I struggled to have a good time with my husband on our short trip to Austin. My mind was elsewhere. It was on my mother who suffered from paranoid schizophrenia since she was in her 20s. Paranoid schizophrenia is a horrible disease. We try not to discuss it in polite society. “Break the stigma,” some mental health advocates say. I wish they would come up with a new slogan. BREAK THE DISEASE is what I would like to do. Find a cure is what needs to be cried from the rooftops.
Three words: FIND A CURE!!!!
Another few words: There is a mental health crisis in America! Most people don’t even know it. Most people will be affected by it and pass it every day on the way to work. The dirty, homeless man wandering the streets of downtown alone, the families torn apart because they can’t find help for their mentally ill loved ones who refuse care because of their mental illness. The overcrowded jails, the tax dollars spent on band aids to fix a much larger problem than any of them realize, are all symptoms.
Four words: It is a travesty.
On our way back home to Dallas, we stopped by the hospital to check on my mother. As soon as I stood at the entrance to the unit, I could hear her screaming. The nurse I had spoken to only days before was running back and forth from my mother’s room to me.
“What do you do when this happens?” she frantically asked me.
My heart sank. Mother had been off her medication for three days. It was evident.
As I listened to her loud, persistent cries, I knew there was no way I could help her. There was no way for the nurse to help her.

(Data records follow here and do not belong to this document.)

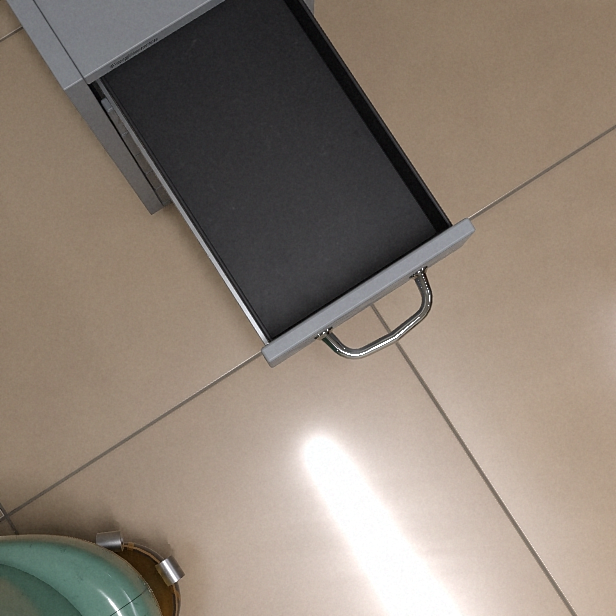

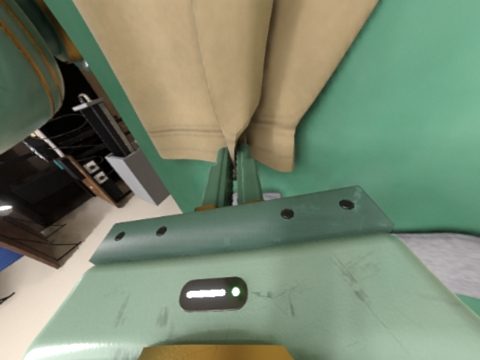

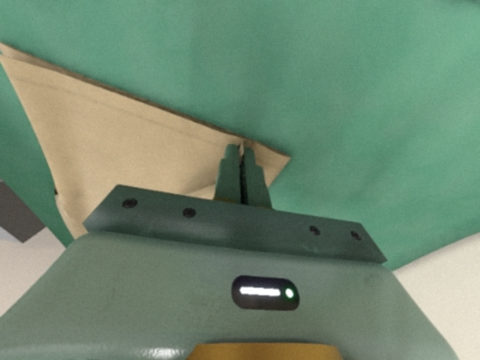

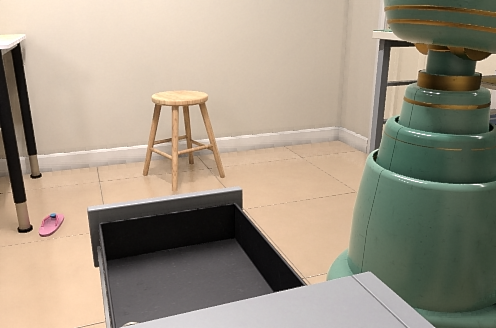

What do I do when this happens?
“I don’t know what they do! I can’t do a damn thing! She has to go to the psych hospital when this happens!!” I said stunned that this horrible situation had happened and could have been prevented had the doctor returned the phone calls that the nurses made, but he was on vacation.

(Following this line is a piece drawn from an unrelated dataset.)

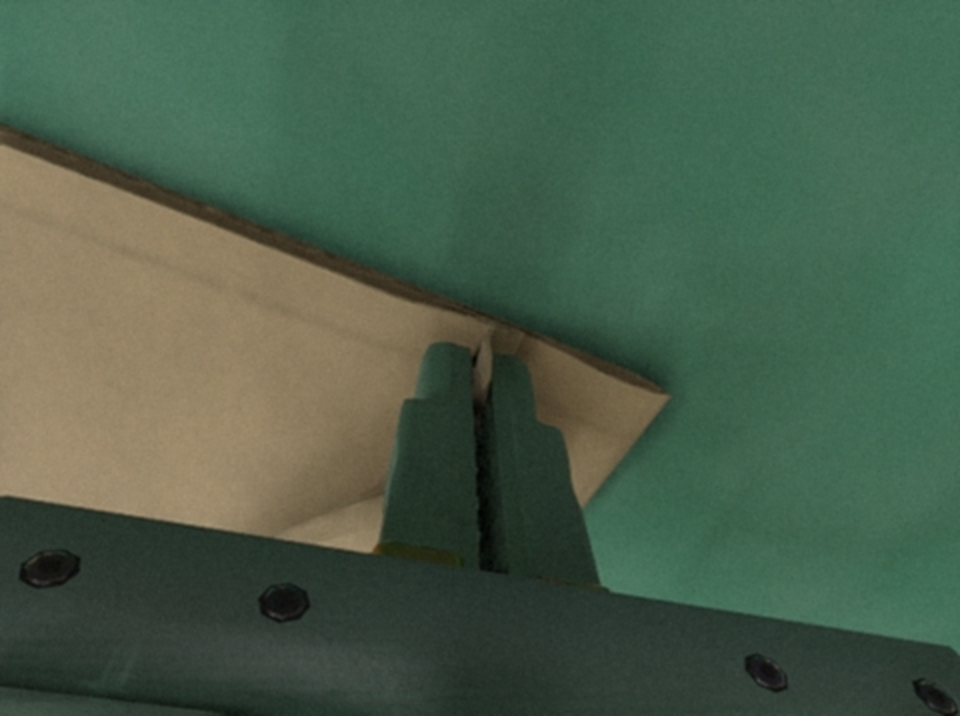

That simple event of the lack of necessary medications caused a spiral effect. Mother, of course, continued to spiral down due to more delusions, paranoia and hallucinations. No talk therapy could have helped her at this moment. No amount of prayer was going to cure my mother from the severe anxiety she was going through.

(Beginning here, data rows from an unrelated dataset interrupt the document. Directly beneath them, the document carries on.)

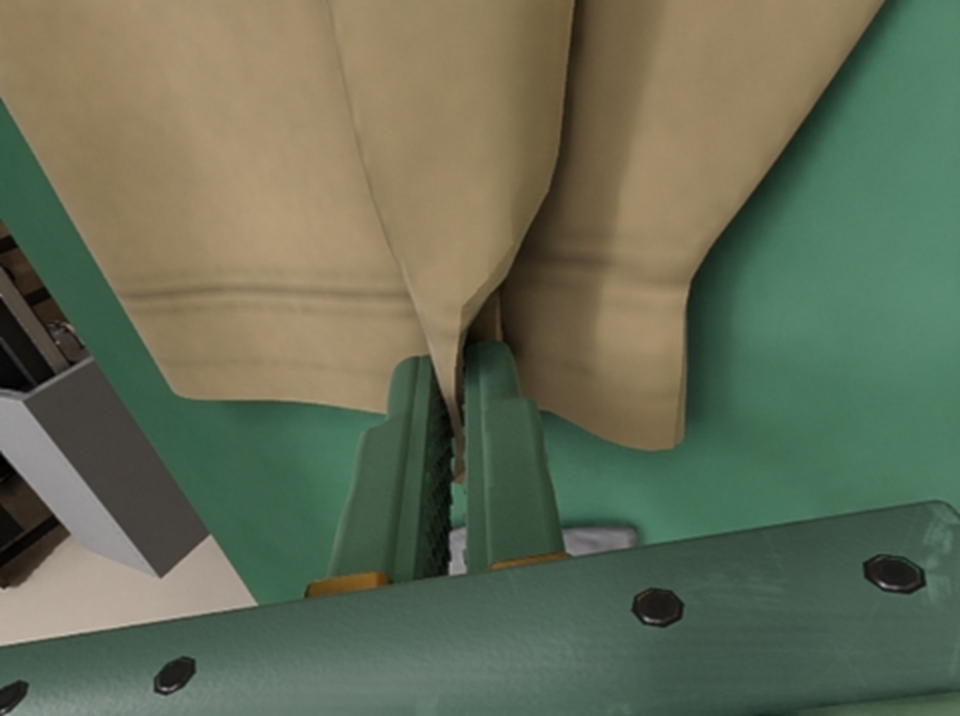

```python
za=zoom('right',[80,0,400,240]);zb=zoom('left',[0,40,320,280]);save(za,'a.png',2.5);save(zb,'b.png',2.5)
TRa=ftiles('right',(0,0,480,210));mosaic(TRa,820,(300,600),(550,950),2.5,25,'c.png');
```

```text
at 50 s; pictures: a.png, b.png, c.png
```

Nothing but medication was going to help my mother. Not only did my mother have to suffer, but so did the hospital staff as they desperately tried to ease her pain. It took valuable resources that could have been used on people who were physically ill. It caused distress on other patients who had to hear my mother’s screams. It caused her family anxiety and depression because there was absolutely nothing that could be done. Nothing! As I bang my computer keys to relive this story and its pain, I don’t care that my apartment is a mess or that I desperately need to bathe and comb my hair. I don’t care about me at all in this moment because I don’t tell my mother’s story lightly. There are repeated events in my childhood and adult years that distressed me, but this story is not about me! It’s about you.! It’s about your neighbor and your family. It’s about your community and the first responders, the homeless who will be walking aimlessly down the street looking for anything to pacify the hallucinations, the people who will end up in jail chained to their bed because all they needed was their medication.
I worry and pray for everyone involved with Hurricane Harvey, but I mostly worry about the mentally ill patients and society’s misunderstandings about the importance of their medication. There are many who will need their medications immediately to survive, but there is also an IMMEDIATE need for the government officials to address those who need their medications to stay sane.